Das kann nicht sein!!!!
Wo ist der Kugelschreiber????
Weiterer Versuch –er ist nicht da!!
Nicht an seinem Platz!!!!

Verwirrt steht Henry auf und geht zur Haustüre und sucht nun den Boden nach dem Kuli ab –vergebens. Völlig verzweifelt startet er nun eine Suche im ganzen Haus. Um 22.00 Uhr gibt er sich geschlagen und geht erschöpft zu Bett. Um 23.00 Uhr öffnet er verschwitzt wieder seine Augen und starrt zur Decke hoch. „Wo ist der Kugelschreiber?“.

Der Kugelschreiber war rot-grün und hatte einen kleinen Klebstoffleck, der Länge nach und am Ende einen kleinen, unscheinbaren Riss und er geisterte die ganze Nacht über unentwegt in Henrys Kopf umher. Um sieben Uhr war er noch immer daran seine Wohnung immer wieder von Neuem nach diesem Kugelschreiber zu durchforsten.

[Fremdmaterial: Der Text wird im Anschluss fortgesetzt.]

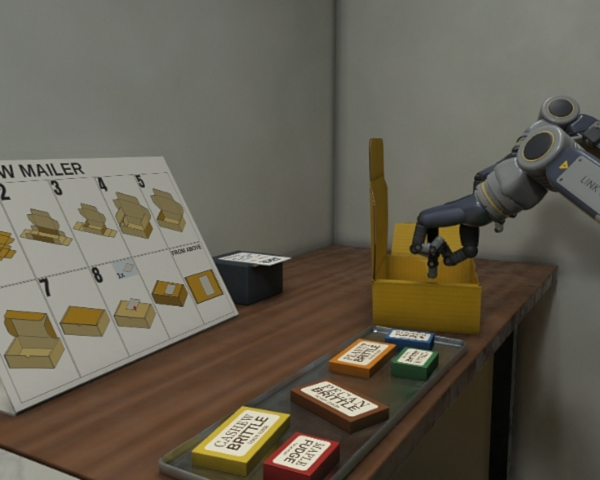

Die Arbeit brachte ihm an diesem Tag die nötige und ersehnte Abwechslung und er schaffte es für kurze Zeit nicht an die Frage zu denken, wo er sei, doch kurz vor der Mittagspause, als er gerade nichts zu tun hatte, war die Frage wieder vor seinem geistigen Auge unübersehbar wie festgeheftet.

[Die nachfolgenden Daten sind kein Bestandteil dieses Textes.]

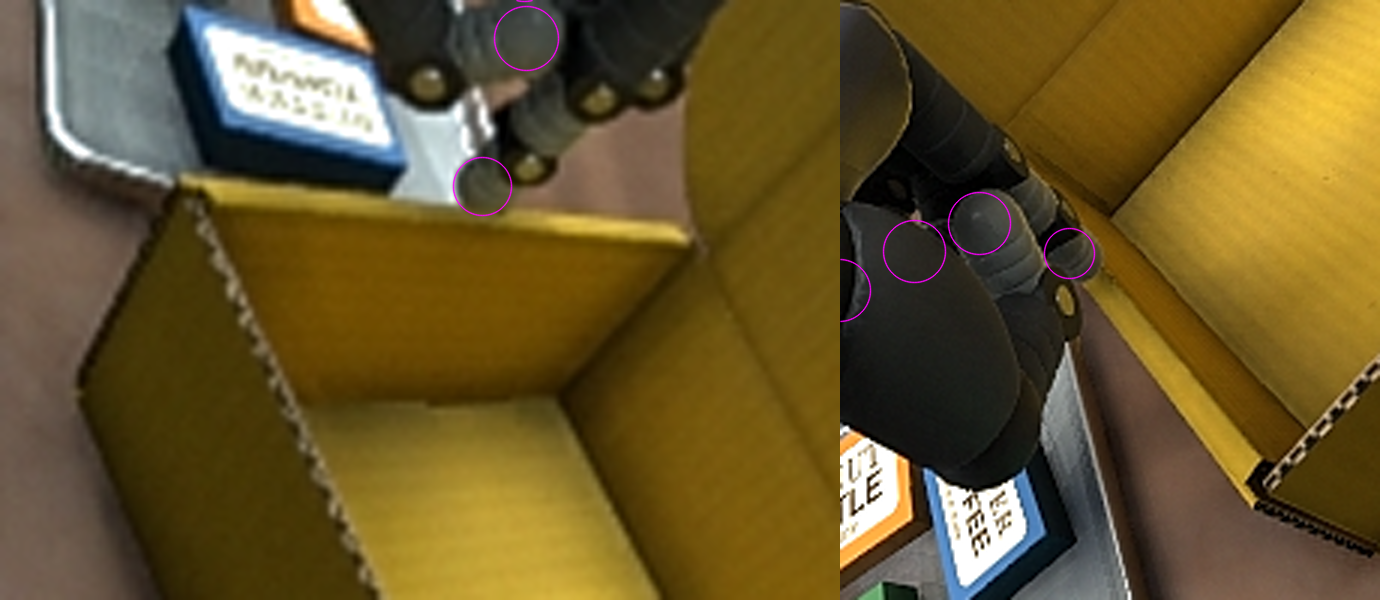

Er ging zum Münztelefon und rief die Polizei an um einen Diebstahl zu melden, wie er stotternd dem Polizisten angab, der das Gespräch auf der Polizeistelle entgegennahm. Als dieser jedoch hörte, worum es ging, lachte er laut und begann Henry zu beruhigen und meinte, er habe wahrscheinlich den Kuli nur verlegt. Er sprach in einem Ton mit Henry, den Henry an die Grossmütter im Park erinnerte, die er manchmal am Wochenende dort beobachtete, wie sie mit ihren 3jährigen Enkeln sprachen. Doch er hakte nicht nach, beendete anstelle dessen einsichtig und enttäuscht das Gespräch.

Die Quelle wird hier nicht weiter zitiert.